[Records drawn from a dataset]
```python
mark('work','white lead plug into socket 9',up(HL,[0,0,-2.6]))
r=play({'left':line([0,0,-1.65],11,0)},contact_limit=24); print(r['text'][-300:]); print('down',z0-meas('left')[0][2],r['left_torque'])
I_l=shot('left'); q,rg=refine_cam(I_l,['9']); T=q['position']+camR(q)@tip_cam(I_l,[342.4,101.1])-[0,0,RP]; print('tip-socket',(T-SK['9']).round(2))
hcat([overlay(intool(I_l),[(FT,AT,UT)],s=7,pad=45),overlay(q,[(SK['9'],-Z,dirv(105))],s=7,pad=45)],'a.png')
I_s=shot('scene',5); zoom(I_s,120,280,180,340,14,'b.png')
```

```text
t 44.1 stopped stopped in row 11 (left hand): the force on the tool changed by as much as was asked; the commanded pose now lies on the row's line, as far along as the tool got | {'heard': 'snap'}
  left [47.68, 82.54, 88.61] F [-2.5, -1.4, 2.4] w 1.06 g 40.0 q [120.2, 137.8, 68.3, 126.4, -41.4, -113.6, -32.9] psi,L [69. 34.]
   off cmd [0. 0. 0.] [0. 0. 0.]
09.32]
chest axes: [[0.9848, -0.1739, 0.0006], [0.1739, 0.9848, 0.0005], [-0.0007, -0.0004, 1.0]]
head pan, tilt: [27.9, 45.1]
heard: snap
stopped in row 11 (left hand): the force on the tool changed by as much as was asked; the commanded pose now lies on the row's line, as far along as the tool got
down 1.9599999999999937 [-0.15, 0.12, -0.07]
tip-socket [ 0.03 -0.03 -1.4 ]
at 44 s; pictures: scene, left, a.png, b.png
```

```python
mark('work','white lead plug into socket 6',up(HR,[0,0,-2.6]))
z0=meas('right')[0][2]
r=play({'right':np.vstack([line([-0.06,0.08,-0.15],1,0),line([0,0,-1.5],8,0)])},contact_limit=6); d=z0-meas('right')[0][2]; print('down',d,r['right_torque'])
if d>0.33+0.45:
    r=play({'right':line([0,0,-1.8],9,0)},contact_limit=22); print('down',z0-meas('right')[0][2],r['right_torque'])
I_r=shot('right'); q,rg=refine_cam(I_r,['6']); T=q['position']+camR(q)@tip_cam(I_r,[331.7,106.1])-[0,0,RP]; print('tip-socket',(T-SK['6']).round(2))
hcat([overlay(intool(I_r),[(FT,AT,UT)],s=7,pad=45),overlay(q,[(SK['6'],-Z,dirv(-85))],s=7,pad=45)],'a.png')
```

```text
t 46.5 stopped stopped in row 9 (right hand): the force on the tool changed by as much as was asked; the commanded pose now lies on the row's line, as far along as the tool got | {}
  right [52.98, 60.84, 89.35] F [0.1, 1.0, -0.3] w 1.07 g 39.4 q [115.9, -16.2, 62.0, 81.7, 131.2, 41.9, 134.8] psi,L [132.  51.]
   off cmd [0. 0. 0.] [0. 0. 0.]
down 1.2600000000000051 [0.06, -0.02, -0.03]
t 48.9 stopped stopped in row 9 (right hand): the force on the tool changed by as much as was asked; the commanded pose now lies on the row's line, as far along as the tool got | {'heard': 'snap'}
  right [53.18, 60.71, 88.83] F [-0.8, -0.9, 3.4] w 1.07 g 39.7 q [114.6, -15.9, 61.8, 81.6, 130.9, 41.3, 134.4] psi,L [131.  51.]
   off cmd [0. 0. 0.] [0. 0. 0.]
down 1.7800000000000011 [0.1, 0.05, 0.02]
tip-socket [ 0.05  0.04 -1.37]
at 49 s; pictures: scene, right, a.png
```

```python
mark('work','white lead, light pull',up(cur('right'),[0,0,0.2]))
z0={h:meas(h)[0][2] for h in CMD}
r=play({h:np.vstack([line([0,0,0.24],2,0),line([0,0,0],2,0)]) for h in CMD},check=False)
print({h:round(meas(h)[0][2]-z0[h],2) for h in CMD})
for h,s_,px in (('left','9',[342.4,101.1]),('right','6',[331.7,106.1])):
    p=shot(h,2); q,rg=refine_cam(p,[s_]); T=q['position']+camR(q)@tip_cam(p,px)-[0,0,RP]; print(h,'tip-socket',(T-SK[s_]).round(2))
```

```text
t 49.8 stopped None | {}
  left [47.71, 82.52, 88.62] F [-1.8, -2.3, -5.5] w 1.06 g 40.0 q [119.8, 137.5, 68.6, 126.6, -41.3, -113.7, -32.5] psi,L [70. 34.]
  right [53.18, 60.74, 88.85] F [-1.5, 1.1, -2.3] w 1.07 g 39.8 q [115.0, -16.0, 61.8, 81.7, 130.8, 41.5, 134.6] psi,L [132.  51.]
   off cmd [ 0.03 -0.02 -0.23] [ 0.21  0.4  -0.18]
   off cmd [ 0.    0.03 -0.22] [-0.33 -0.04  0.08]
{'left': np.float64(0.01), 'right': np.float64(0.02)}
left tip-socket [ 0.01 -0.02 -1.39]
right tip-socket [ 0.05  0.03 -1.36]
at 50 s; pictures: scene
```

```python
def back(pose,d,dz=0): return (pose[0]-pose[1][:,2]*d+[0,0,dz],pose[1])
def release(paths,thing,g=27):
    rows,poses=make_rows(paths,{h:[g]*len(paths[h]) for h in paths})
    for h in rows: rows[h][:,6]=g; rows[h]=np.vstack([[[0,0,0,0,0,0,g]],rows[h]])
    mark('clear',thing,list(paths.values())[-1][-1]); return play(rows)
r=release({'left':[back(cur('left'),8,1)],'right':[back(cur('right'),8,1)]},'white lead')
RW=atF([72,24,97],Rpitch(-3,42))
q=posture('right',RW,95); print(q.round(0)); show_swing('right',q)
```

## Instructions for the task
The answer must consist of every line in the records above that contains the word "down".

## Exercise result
r=play({'left':line([0,0,-1.65],11,0)},contact_limit=24); print(r['text'][-300:]); print('down',z0-meas('left')[0][2],r['left_torque'])
down 1.9599999999999937 [-0.15, 0.12, -0.07]
r=play({'right':np.vstack([line([-0.06,0.08,-0.15],1,0),line([0,0,-1.5],8,0)])},contact_limit=6); d=z0-meas('right')[0][2]; print('down',d,r['right_torque'])
    r=play({'right':line([0,0,-1.8],9,0)},contact_limit=22); print('down',z0-meas('right')[0][2],r['right_torque'])
down 1.2600000000000051 [0.06, -0.02, -0.03]
down 1.7800000000000011 [0.1, 0.05, 0.02]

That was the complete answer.